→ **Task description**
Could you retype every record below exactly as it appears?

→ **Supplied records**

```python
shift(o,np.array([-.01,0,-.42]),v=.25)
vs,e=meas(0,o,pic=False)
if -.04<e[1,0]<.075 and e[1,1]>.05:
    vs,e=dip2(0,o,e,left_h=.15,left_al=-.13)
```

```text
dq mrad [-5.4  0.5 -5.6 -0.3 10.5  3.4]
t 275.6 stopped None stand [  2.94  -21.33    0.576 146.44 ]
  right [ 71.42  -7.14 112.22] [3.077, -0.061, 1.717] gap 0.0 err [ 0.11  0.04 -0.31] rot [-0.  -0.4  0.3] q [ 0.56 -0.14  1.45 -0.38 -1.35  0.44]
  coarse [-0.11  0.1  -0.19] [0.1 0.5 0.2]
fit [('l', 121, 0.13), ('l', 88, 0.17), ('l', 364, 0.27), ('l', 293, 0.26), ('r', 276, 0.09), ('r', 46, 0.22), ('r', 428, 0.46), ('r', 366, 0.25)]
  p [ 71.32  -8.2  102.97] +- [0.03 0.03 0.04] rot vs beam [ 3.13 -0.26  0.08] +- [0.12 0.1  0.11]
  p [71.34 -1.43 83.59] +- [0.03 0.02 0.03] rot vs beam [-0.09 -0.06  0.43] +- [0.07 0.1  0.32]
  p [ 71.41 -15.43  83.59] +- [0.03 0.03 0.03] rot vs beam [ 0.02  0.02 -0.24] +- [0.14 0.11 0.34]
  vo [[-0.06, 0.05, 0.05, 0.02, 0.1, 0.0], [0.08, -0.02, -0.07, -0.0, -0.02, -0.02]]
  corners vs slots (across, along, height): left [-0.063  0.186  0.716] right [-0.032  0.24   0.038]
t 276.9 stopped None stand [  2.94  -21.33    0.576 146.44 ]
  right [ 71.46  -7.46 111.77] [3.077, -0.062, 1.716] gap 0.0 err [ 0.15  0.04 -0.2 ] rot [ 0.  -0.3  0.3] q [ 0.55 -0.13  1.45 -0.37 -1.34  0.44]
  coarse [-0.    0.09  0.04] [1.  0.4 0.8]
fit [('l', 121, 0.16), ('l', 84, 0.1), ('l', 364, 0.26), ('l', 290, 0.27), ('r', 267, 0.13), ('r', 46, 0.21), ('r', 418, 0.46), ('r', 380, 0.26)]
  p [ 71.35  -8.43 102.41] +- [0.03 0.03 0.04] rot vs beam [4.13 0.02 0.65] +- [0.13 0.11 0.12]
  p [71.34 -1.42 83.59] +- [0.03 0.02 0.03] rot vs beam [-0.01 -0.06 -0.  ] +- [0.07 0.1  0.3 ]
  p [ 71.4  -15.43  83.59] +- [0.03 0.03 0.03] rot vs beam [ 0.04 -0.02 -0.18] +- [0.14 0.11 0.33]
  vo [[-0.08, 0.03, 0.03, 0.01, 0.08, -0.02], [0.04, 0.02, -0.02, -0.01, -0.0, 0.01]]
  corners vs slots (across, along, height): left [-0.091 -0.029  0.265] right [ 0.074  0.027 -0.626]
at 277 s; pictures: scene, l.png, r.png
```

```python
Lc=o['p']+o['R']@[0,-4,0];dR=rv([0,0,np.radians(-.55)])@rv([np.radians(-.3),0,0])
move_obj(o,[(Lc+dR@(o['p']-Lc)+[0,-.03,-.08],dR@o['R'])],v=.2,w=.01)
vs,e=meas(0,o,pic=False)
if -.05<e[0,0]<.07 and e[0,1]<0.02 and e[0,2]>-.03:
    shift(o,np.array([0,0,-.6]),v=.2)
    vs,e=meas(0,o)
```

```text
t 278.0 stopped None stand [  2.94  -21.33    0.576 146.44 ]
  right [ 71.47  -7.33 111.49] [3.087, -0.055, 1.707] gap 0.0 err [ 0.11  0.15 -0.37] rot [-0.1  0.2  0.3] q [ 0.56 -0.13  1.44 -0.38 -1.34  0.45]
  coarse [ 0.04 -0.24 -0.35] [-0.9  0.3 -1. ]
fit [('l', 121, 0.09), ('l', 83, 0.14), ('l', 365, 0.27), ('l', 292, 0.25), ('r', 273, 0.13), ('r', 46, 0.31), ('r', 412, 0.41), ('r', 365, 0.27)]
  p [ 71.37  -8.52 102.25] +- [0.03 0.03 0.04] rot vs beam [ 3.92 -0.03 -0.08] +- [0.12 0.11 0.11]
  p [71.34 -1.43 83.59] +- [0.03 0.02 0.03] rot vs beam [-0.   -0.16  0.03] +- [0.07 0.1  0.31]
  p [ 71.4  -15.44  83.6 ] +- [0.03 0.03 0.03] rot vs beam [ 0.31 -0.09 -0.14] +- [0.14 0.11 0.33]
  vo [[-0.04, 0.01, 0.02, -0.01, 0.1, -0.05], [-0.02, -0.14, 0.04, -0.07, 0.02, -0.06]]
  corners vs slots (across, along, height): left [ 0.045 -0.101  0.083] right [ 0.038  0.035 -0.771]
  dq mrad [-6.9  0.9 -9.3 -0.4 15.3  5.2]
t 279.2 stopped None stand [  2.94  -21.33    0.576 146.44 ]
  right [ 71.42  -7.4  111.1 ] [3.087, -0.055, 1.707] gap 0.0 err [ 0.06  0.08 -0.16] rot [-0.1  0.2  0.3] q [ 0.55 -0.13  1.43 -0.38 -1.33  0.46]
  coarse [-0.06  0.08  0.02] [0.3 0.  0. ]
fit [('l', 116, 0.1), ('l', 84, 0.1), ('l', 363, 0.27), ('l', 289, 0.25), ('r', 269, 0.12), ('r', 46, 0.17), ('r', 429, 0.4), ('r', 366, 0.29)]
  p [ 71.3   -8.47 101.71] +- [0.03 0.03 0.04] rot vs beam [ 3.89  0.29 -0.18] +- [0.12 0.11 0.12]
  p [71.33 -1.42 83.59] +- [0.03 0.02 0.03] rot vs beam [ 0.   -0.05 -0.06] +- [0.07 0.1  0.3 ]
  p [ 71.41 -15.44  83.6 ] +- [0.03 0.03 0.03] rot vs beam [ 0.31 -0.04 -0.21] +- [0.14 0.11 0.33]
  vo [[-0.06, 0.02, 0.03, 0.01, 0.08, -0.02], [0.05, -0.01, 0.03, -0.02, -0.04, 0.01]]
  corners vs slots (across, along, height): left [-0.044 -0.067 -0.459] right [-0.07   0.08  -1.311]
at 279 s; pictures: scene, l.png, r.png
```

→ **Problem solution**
```python
shift(o,np.array([-.01,0,-.42]),v=.25)
vs,e=meas(0,o,pic=False)
if -.04<e[1,0]<.075 and e[1,1]>.05:
    vs,e=dip2(0,o,e,left_h=.15,left_al=-.13)
```

```text
dq mrad [-5.4  0.5 -5.6 -0.3 10.5  3.4]
t 275.6 stopped None stand [  2.94  -21.33    0.576 146.44 ]
  right [ 71.42  -7.14 112.22] [3.077, -0.061, 1.717] gap 0.0 err [ 0.11  0.04 -0.31] rot [-0.  -0.4  0.3] q [ 0.56 -0.14  1.45 -0.38 -1.35  0.44]
  coarse [-0.11  0.1  -0.19] [0.1 0.5 0.2]
fit [('l', 121, 0.13), ('l', 88, 0.17), ('l', 364, 0.27), ('l', 293, 0.26), ('r', 276, 0.09), ('r', 46, 0.22), ('r', 428, 0.46), ('r', 366, 0.25)]
  p [ 71.32  -8.2  102.97] +- [0.03 0.03 0.04] rot vs beam [ 3.13 -0.26  0.08] +- [0.12 0.1  0.11]
  p [71.34 -1.43 83.59] +- [0.03 0.02 0.03] rot vs beam [-0.09 -0.06  0.43] +- [0.07 0.1  0.32]
  p [ 71.41 -15.43  83.59] +- [0.03 0.03 0.03] rot vs beam [ 0.02  0.02 -0.24] +- [0.14 0.11 0.34]
  vo [[-0.06, 0.05, 0.05, 0.02, 0.1, 0.0], [0.08, -0.02, -0.07, -0.0, -0.02, -0.02]]
  corners vs slots (across, along, height): left [-0.063  0.186  0.716] right [-0.032  0.24   0.038]
t 276.9 stopped None stand [  2.94  -21.33    0.576 146.44 ]
  right [ 71.46  -7.46 111.77] [3.077, -0.062, 1.716] gap 0.0 err [ 0.15  0.04 -0.2 ] rot [ 0.  -0.3  0.3] q [ 0.55 -0.13  1.45 -0.37 -1.34  0.44]
  coarse [-0.    0.09  0.04] [1.  0.4 0.8]
fit [('l', 121, 0.16), ('l', 84, 0.1), ('l', 364, 0.26), ('l', 290, 0.27), ('r', 267, 0.13), ('r', 46, 0.21), ('r', 418, 0.46), ('r', 380, 0.26)]
  p [ 71.35  -8.43 102.41] +- [0.03 0.03 0.04] rot vs beam [4.13 0.02 0.65] +- [0.13 0.11 0.12]
  p [71.34 -1.42 83.59] +- [0.03 0.02 0.03] rot vs beam [-0.01 -0.06 -0.  ] +- [0.07 0.1  0.3 ]
  p [ 71.4  -15.43  83.59] +- [0.03 0.03 0.03] rot vs beam [ 0.04 -0.02 -0.18] +- [0.14 0.11 0.33]
  vo [[-0.08, 0.03, 0.03, 0.01, 0.08, -0.02], [0.04, 0.02, -0.02, -0.01, -0.0, 0.01]]
  corners vs slots (across, along, height): left [-0.091 -0.029  0.265] right [ 0.074  0.027 -0.626]
at 277 s; pictures: scene, l.png, r.png
```

```python
Lc=o['p']+o['R']@[0,-4,0];dR=rv([0,0,np.radians(-.55)])@rv([np.radians(-.3),0,0])
move_obj(o,[(Lc+dR@(o['p']-Lc)+[0,-.03,-.08],dR@o['R'])],v=.2,w=.01)
vs,e=meas(0,o,pic=False)
if -.05<e[0,0]<.07 and e[0,1]<0.02 and e[0,2]>-.03:
    shift(o,np.array([0,0,-.6]),v=.2)
    vs,e=meas(0,o)
```

```text
t 278.0 stopped None stand [  2.94  -21.33    0.576 146.44 ]
  right [ 71.47  -7.33 111.49] [3.087, -0.055, 1.707] gap 0.0 err [ 0.11  0.15 -0.37] rot [-0.1  0.2  0.3] q [ 0.56 -0.13  1.44 -0.38 -1.34  0.45]
  coarse [ 0.04 -0.24 -0.35] [-0.9  0.3 -1. ]
fit [('l', 121, 0.09), ('l', 83, 0.14), ('l', 365, 0.27), ('l', 292, 0.25), ('r', 273, 0.13), ('r', 46, 0.31), ('r', 412, 0.41), ('r', 365, 0.27)]
  p [ 71.37  -8.52 102.25] +- [0.03 0.03 0.04] rot vs beam [ 3.92 -0.03 -0.08] +- [0.12 0.11 0.11]
  p [71.34 -1.43 83.59] +- [0.03 0.02 0.03] rot vs beam [-0.   -0.16  0.03] +- [0.07 0.1  0.31]
  p [ 71.4  -15.44  83.6 ] +- [0.03 0.03 0.03] rot vs beam [ 0.31 -0.09 -0.14] +- [0.14 0.11 0.33]
  vo [[-0.04, 0.01, 0.02, -0.01, 0.1, -0.05], [-0.02, -0.14, 0.04, -0.07, 0.02, -0.06]]
  corners vs slots (across, along, height): left [ 0.045 -0.101  0.083] right [ 0.038  0.035 -0.771]
  dq mrad [-6.9  0.9 -9.3 -0.4 15.3  5.2]
t 279.2 stopped None stand [  2.94  -21.33    0.576 146.44 ]
  right [ 71.42  -7.4  111.1 ] [3.087, -0.055, 1.707] gap 0.0 err [ 0.06  0.08 -0.16] rot [-0.1  0.2  0.3] q [ 0.55 -0.13  1.43 -0.38 -1.33  0.46]
  coarse [-0.06  0.08  0.02] [0.3 0.  0. ]
fit [('l', 116, 0.1), ('l', 84, 0.1), ('l', 363, 0.27), ('l', 289, 0.25), ('r', 269, 0.12), ('r', 46, 0.17), ('r', 429, 0.4), ('r', 366, 0.29)]
  p [ 71.3   -8.47 101.71] +- [0.03 0.03 0.04] rot vs beam [ 3.89  0.29 -0.18] +- [0.12 0.11 0.12]
  p [71.33 -1.42 83.59] +- [0.03 0.02 0.03] rot vs beam [ 0.   -0.05 -0.06] +- [0.07 0.1  0.3 ]
  p [ 71.41 -15.44  83.6 ] +- [0.03 0.03 0.03] rot vs beam [ 0.31 -0.04 -0.21] +- [0.14 0.11 0.33]
  vo [[-0.06, 0.02, 0.03, 0.01, 0.08, -0.02], [0.05, -0.01, 0.03, -0.02, -0.04, 0.01]]
  corners vs slots (across, along, height): left [-0.044 -0.067 -0.459] right [-0.07   0.08  -1.311]
at 279 s; pictures: scene, l.png, r.png
```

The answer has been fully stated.